Police killed Hejazi on Thursday morning as he resisted arrest, shooting at officers.
With his letter Abbas “encourages and supports others who wish to perform criminal acts like [shooting Glick],” Netanyahu said.
“The international community is silent as [Abbas] encourages continued incitement, rioting, and violence. We will not be quiet and continue speaking the truth and defending our rights,” Netanyahu declared.
In the letter, dated November 1, Abbas wrote that he received with “anger and condemnation the news of the heinous crime committed by the gangs of killing and terrorism in the Israeli occupation army.”
Declaring Hejazi, who was shot dead by police hours after the assassination attempt, a “martyr,” Abbas wrote that his killing has been added to the “crimes of the Israeli occupation army against our people since the Nakba.”
“This act won’t intimidate our people, but will increase its steadfastness in its homeland,” Abbas wrote in his letter to the family.
Foreign Minister Avigdor Liberman also attacked Abbas during a Monday evening press conference with visiting Danish Foreign Minister Martin Lidegaard.
“To call a terrorist a martyr, a shahid, crosses a redline,” said Liberman adding that Abbas planned to give the family money from a fund that had European Union support.

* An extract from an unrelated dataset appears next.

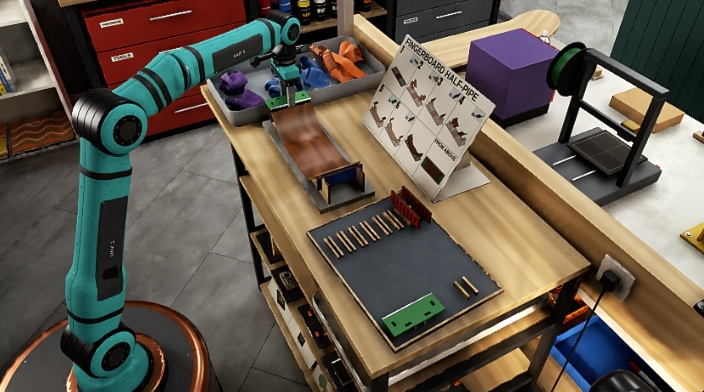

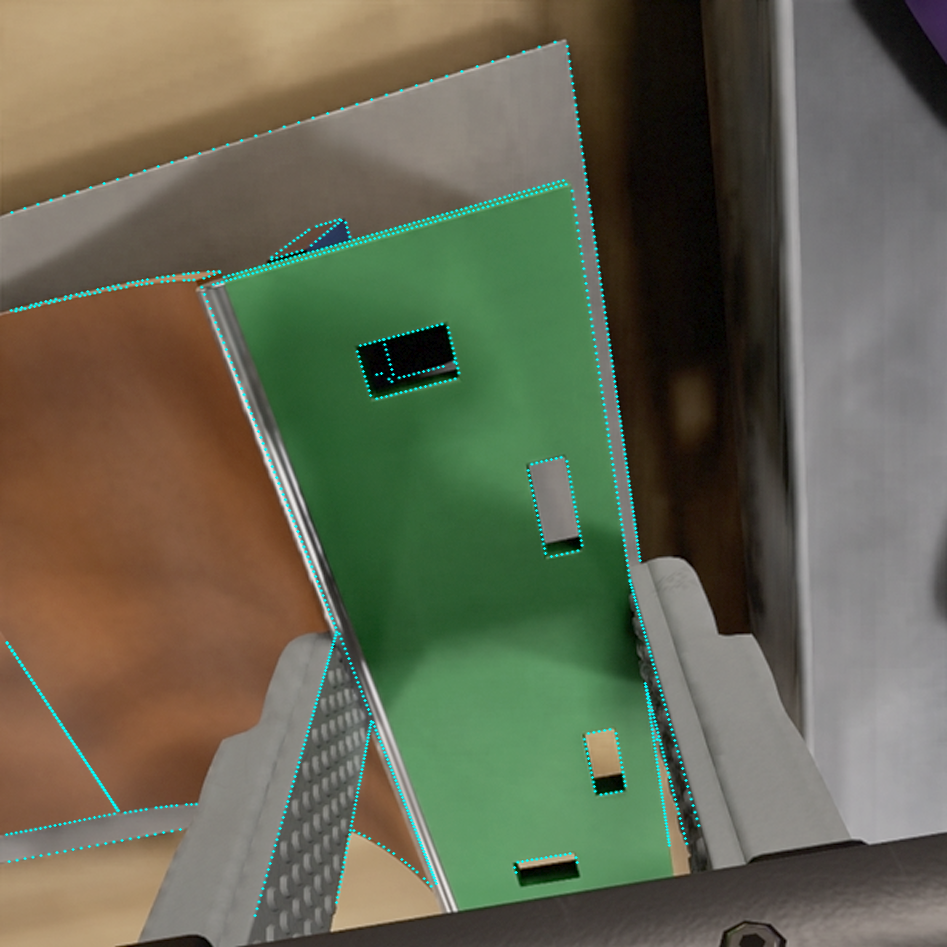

It is impossible to achieve a strategic breakthrough in the peace process without a partner on the other side, Liberman said.

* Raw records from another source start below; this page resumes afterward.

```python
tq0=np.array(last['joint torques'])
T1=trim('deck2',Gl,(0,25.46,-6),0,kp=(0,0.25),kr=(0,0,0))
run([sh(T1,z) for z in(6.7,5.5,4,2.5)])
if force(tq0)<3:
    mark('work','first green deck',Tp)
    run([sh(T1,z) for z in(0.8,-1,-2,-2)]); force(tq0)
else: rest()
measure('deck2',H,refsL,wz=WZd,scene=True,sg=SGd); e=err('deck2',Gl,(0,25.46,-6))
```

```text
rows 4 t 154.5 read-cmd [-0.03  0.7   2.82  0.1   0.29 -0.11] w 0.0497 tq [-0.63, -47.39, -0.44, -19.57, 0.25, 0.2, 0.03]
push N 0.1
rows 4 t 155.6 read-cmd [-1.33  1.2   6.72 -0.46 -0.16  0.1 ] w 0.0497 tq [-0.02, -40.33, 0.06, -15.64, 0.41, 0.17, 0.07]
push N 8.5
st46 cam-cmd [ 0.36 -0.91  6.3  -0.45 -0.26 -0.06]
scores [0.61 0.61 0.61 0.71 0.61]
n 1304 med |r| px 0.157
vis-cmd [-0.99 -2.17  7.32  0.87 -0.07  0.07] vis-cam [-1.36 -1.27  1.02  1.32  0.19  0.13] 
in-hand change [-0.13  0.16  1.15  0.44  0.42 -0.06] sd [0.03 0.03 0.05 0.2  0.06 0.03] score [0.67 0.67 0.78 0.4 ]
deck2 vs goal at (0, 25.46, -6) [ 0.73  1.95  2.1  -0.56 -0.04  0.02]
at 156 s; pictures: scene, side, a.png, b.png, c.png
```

On Sunday he said that Abbas’s letter proves that the Palestinian leader is no partner for peace.
“This shows that Abu Mazen is a partner, a partner for terrorism, a partner for terrorists, a partner for murderers,” Liberman responded angrily.
He called on the international community to condemn Abbas for helping the Israel-Palestinian conflict disintegrate into the realm of threats and violence.
On Monday, Knesset Speaker Yuli Edelstein wrote on Facebook that “Abbas’s outrageous step of comforting the family of the terrorist who tried to murder Yehudah Glick proves the truth of [former foreign minister] Abba Eban’s words that the Palestinians never miss an opportunity to miss an opportunity.
“Once again Abbas is doing everything to show that we have no one to talk to.
Wild incitement and encouragement to terrorism do not move us forward; rather they make the hatred permanent,” Edelstein wrote.